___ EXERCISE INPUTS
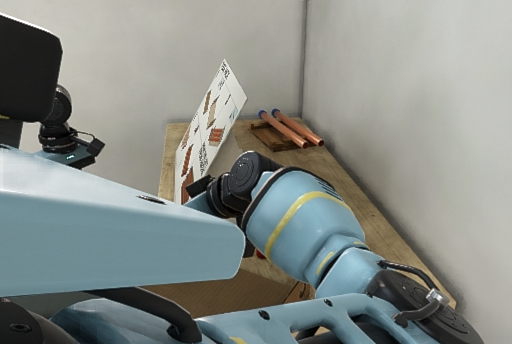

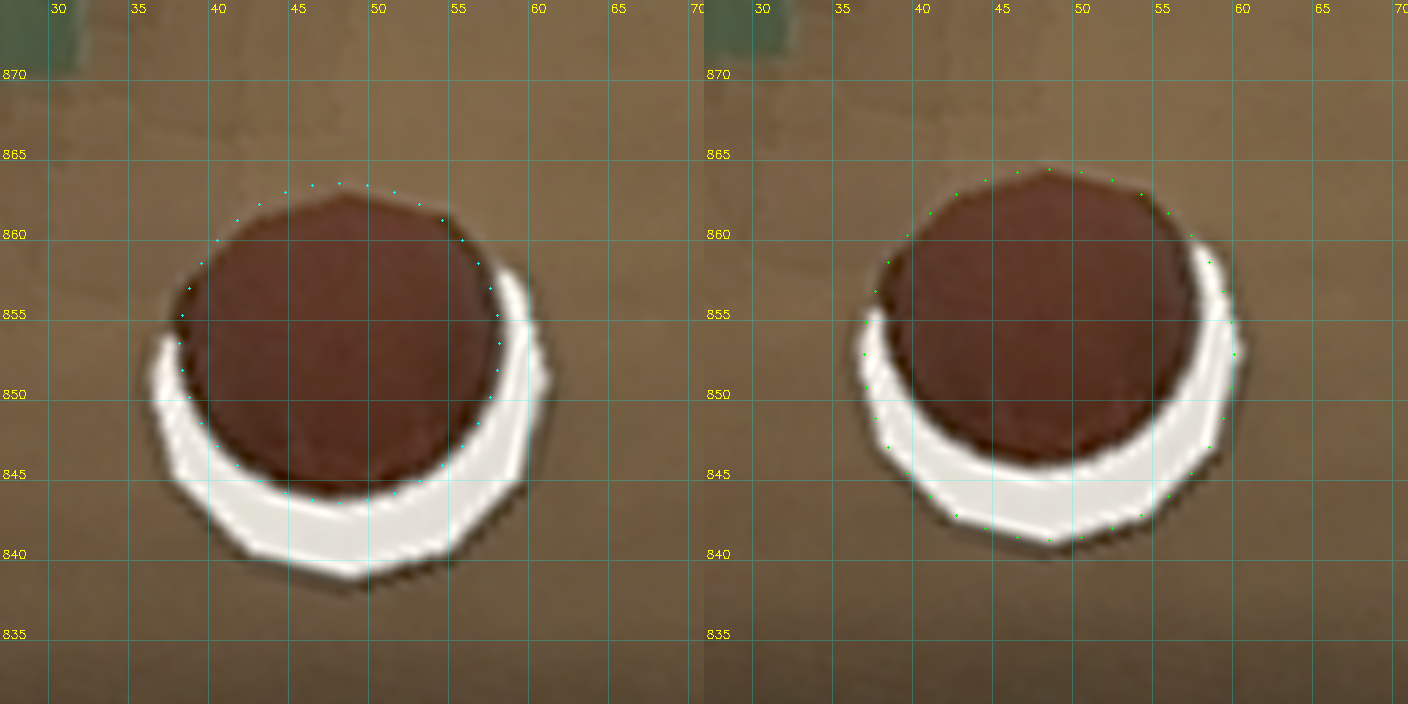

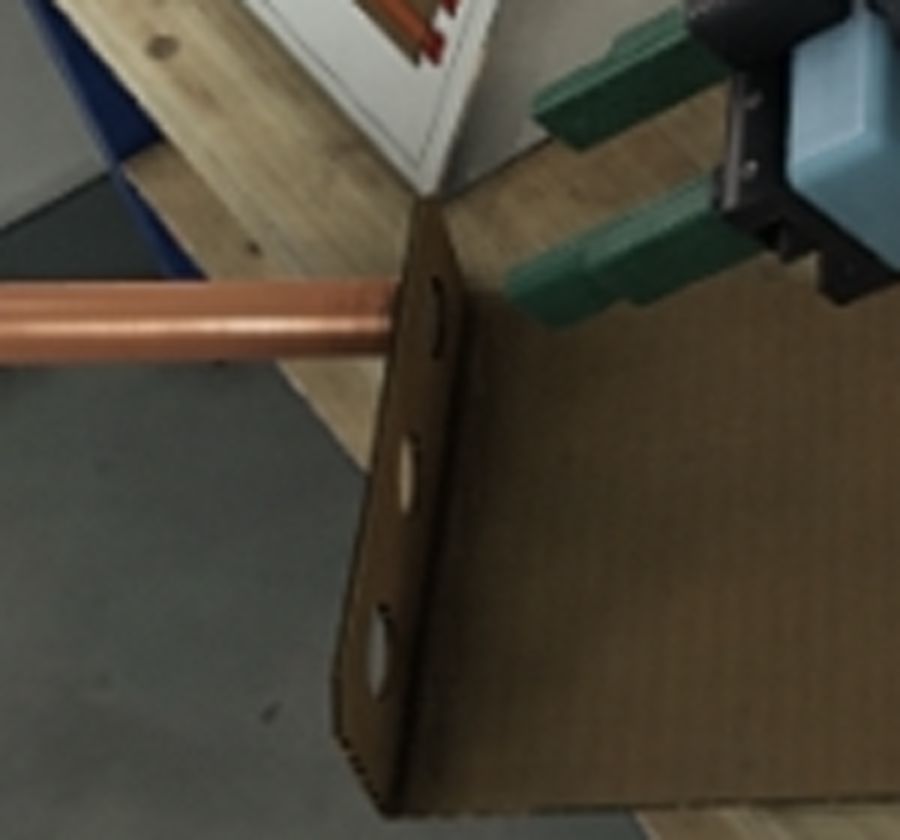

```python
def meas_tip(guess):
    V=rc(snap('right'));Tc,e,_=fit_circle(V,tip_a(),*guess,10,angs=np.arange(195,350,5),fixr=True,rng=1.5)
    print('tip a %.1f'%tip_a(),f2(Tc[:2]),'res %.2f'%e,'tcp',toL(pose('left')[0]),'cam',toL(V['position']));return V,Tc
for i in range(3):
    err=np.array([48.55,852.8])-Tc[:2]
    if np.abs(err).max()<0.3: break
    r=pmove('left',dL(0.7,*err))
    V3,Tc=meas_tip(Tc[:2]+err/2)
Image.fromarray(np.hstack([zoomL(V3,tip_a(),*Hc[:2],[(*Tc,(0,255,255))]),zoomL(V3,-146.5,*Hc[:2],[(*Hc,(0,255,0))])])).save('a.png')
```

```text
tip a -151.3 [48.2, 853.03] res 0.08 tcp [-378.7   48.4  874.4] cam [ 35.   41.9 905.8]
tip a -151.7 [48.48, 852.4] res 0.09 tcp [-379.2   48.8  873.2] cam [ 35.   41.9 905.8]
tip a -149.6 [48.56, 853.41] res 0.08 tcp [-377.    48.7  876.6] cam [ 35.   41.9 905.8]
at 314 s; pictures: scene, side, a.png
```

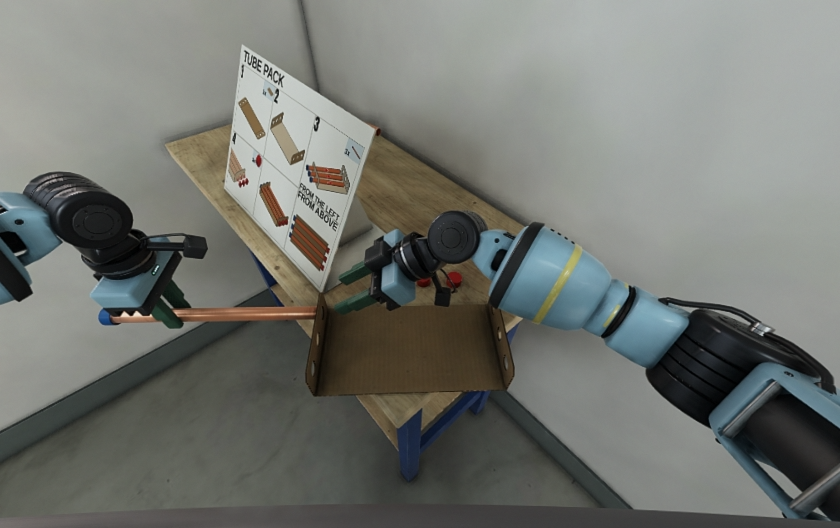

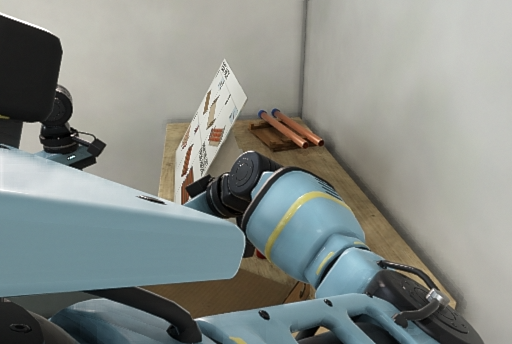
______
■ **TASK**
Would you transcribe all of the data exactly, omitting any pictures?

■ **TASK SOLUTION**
```python
def meas_tip(guess):
    V=rc(snap('right'));Tc,e,_=fit_circle(V,tip_a(),*guess,10,angs=np.arange(195,350,5),fixr=True,rng=1.5)
    print('tip a %.1f'%tip_a(),f2(Tc[:2]),'res %.2f'%e,'tcp',toL(pose('left')[0]),'cam',toL(V['position']));return V,Tc
for i in range(3):
    err=np.array([48.55,852.8])-Tc[:2]
    if np.abs(err).max()<0.3: break
    r=pmove('left',dL(0.7,*err))
    V3,Tc=meas_tip(Tc[:2]+err/2)
Image.fromarray(np.hstack([zoomL(V3,tip_a(),*Hc[:2],[(*Tc,(0,255,255))]),zoomL(V3,-146.5,*Hc[:2],[(*Hc,(0,255,0))])])).save('a.png')
```

```text
tip a -151.3 [48.2, 853.03] res 0.08 tcp [-378.7   48.4  874.4] cam [ 35.   41.9 905.8]
tip a -151.7 [48.48, 852.4] res 0.09 tcp [-379.2   48.8  873.2] cam [ 35.   41.9 905.8]
tip a -149.6 [48.56, 853.41] res 0.08 tcp [-377.    48.7  876.6] cam [ 35.   41.9 905.8]
at 314 s; pictures: scene, side, a.png
```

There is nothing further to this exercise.